Interactive memory leak hunting

Another way of using the Memleak tool is to validate a hypothesis about memory management in an application. Such a hypothesis could for example be "when I remove all contacts from my contact list, no Contact objects should be left in the system". Because of the interactive nature of the Memleak tool, this is a very powerful way of finding leaks, especially in an interactive application. A huge amount of such scenarios can be tested without interruptions caused by, for example, dumping heaps to files. If done well and with enough systems knowledge, finding the leaks can be a very quick business.

For example, consider a simple address book application. The application is a self-contained Swing application implemented in a single class named AddressBook. The class contains a few inner classes, of which one is the representation of a contact—AddressBook$Contact. In the application, we can add and remove contacts in the address book. One hypothesis we may want to test is that we do not leak contacts.

The Memleak tool normally only shows types that occupy more than 0.1 percent of the heap, or the amount of data in the general case would be overwhelming. We are normally not interested in types not heavily involved in leaks, and as time passes, the interesting ones tend to occupy quite a lot of the heap anyway. However, most leaks usually only occupy a tiny fraction of the heap until the leaking application has run for quite some time. In order to detect memory leaks earlier, this setting can be changed to 0 so that all types are shown, regardless of their used heap space. This can be done in the preferences, as shown in the following screenshot:

Interactive memory leak hunting

We then filter out the classes related to the hypothesis that we want to test and watch how they behave while we run the application.

Note

Remember from Chapter 7, The Management Console, that the filter boxes in JRockit Mission Control can use regular expressions by entering the prefix regexp.
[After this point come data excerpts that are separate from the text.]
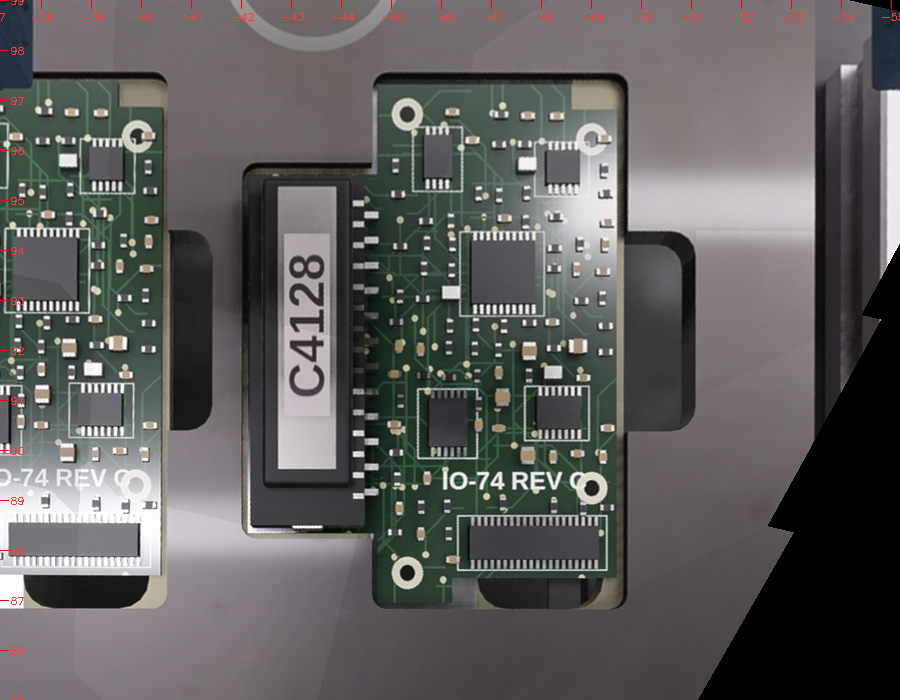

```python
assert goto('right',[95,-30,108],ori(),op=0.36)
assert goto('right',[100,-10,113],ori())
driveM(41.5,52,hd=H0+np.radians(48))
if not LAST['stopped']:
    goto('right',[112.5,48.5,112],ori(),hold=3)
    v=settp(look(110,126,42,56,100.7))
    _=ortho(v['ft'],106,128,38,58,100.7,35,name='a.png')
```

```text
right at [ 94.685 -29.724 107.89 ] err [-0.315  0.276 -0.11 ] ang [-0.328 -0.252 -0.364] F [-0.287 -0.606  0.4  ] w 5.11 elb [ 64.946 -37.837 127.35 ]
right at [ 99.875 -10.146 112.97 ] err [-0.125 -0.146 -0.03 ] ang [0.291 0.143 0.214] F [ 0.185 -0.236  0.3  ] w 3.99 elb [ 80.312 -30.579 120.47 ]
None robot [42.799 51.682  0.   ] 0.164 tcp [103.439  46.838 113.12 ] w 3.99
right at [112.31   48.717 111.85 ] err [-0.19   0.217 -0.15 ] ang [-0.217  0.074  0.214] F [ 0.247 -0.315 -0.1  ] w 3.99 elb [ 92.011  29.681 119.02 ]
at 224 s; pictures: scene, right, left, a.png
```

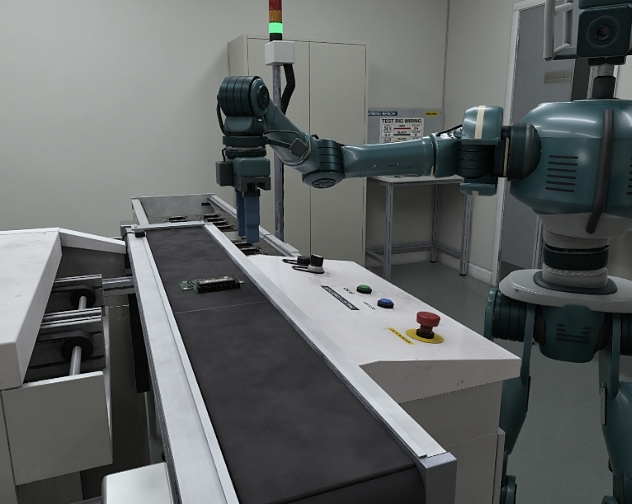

In the following screenshot, three addresses have been removed from the AddressBook, but the number of Contact instances remain at the original eight:

Interactive memory leak hunting

Removing all of them will still leave all eight of the original AddressBook$Contact instances in the system. There is indeed a memory leak.

Tip

To get the Memleak tool to react faster to the changes on the heap, the trend refresh interval (shown in the preference screenshot earlier) can be lowered.

Now, as all the remaining instances are unintentionally retained, drilling down into any of them will be sufficient for tracking down the leak. Simply click on List all instances from the context menu in the trend table and then add any of the instances to the Instance Graph. The path to root referrer in the example reveals that the contacts are retained in some sort of index map named numberToContact. The developer of the application should be familiar with this structure and know where to look for it in the code. If we ensure that we remove the Contact objects from the index map as well as from the contact list, the leak will go away.

Interactive memory leak hunting

The recipe for interactively testing for memory leaks is:

  1. Formulate a hypothesis, such as "When I close my Eclipse PHP Editor, I expect the editor instance and the instances associated with it to go away".
  2. Filter out the classes of interest in the trend table.
  3. See how they are freed and allocated as the hypothesis is tested.
  4. If a memory leak is found, it is usually quite easy to find a leaking instance and locate the problem by tracing the path to the root referrer.